Minister of Economy His Excellency Abdulla quote

Another country that has been actively seeking foreign investment is Saudi Arabia. The Vision 2030 program, which aims to diversify the country’s economy away from oil dependence, has encouraged foreign investors to explore opportunities in sectors such as renewable energy, healthcare, and education. Saudi Arabia has also undertaken several initiatives to improve its business environment, such as reducing bureaucracy and streamlining procedures for setting up new businesses.

Overcoming challenges

Attracting FDI in the MENA region is not without its challenges. One of the biggest challenges is political instability and security concerns in some countries like Syria and Yemen, which resulted in a fewer number of foreign direct investment to these countries.

One of the hurdles that foreign investors face in the MENA region as well is the complex regulatory environment and bureaucracy in some countries. The process of setting up a business can be lengthy and complicated, which can be discouraging for investors. Thankfully, many governments in the region are taking steps to address this challenge.

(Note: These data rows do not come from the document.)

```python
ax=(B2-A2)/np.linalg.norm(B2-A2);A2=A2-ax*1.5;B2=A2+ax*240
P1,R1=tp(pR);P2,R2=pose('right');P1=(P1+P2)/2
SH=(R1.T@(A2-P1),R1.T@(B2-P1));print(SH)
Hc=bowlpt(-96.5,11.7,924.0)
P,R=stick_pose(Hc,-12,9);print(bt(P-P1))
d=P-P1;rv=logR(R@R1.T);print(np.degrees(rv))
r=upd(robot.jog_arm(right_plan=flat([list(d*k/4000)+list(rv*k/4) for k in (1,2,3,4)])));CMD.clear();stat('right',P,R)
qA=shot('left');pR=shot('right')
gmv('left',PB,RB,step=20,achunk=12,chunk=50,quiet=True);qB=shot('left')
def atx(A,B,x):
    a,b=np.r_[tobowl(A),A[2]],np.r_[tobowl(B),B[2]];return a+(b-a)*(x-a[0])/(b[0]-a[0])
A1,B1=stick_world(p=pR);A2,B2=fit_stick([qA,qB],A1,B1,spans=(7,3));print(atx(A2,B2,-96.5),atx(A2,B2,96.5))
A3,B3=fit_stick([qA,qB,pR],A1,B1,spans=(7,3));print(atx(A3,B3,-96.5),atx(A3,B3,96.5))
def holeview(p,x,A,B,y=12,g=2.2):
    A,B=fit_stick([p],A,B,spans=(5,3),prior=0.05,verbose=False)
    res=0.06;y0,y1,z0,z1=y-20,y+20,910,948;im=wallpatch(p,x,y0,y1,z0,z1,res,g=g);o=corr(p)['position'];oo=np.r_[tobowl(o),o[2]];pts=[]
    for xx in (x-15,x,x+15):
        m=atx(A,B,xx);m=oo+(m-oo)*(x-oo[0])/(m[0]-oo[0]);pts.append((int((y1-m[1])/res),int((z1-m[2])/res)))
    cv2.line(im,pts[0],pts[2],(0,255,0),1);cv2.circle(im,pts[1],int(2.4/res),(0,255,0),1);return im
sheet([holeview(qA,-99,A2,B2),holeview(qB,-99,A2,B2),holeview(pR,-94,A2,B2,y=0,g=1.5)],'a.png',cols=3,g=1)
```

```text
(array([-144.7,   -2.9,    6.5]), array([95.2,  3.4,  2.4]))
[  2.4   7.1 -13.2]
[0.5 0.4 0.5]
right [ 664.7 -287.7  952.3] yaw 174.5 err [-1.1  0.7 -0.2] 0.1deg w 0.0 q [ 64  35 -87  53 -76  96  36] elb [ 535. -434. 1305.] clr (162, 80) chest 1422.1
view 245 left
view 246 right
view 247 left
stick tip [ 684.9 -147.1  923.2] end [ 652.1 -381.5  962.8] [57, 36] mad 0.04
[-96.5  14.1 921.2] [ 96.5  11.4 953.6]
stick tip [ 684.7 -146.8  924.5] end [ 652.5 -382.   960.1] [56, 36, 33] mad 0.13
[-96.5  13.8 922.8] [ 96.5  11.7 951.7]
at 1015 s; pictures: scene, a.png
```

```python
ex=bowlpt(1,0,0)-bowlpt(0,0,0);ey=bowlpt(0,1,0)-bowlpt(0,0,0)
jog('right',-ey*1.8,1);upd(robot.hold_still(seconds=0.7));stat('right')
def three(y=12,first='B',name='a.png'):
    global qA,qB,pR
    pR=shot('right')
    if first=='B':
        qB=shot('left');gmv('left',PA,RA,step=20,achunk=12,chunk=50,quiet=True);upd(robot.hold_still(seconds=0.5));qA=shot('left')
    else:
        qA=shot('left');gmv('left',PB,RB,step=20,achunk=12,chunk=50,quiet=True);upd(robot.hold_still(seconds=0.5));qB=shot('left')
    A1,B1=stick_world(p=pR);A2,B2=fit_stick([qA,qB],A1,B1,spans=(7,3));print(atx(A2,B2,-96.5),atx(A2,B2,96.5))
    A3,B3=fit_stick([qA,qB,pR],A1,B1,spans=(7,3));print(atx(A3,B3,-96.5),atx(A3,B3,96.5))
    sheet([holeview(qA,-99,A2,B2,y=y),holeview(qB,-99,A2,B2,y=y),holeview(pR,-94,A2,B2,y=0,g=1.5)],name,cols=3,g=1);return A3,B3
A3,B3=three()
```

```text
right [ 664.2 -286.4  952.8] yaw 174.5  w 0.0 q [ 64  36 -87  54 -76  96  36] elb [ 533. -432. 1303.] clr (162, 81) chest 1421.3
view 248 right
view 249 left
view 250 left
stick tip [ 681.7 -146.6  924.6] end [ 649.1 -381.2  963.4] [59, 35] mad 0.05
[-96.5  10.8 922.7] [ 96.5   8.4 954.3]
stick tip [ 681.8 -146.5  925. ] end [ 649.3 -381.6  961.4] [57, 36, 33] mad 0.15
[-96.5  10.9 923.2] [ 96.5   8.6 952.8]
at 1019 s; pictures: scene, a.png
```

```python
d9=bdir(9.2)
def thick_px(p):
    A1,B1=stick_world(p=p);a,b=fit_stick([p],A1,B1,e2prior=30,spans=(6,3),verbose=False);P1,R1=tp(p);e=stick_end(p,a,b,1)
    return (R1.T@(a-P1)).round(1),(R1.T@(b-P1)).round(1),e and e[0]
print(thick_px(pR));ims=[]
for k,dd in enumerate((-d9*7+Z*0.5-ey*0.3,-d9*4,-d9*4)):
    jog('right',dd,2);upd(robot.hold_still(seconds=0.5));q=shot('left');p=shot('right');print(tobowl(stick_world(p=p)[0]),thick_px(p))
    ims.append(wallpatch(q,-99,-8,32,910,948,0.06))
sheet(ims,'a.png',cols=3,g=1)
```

They are implementing initiatives such as streamlining procedures and reducing paperwork to make it easier for foreign investors to do business in the region.

The COVID-19 pandemic has affected investment flows worldwide, and the Arab countries in the MENA region is no exception. The pandemic has disrupted global supply chains and caused a decline in global trade, resulting in a decrease in foreign direct investment inflows to the region.

Some sectors, however, have seen an increase in FDI inflows due to the pandemic. For instance, the healthcare and e-commerce sectors have experienced a surge in investments. The region can actually build on this, and create a more welcoming investment environment and tackle the challenges that currently exist. If the Arab nations in the MENA region keep their focus on economic diversification and make further improvements to the business environment, they can attract even more foreign investments and drive economic growth in the future.


As with its previous editions, this year’s Annual Investment Meeting will shed some light and offer solutions to the current challenges and obstacles faced in the current investment climate in the region and the world. Anchored on the theme “The Investment Paradigm Shift: Future Investment Opportunities To Foster Sustainable Economic Growth, Diversity and Prosperity,” AIM 2023 seeks to build a global economy roadmap through establishing investment opportunities, upholding solidarity and developing economic relations among nations, as well as addressing the ordeals that will make a profound impact to economic development.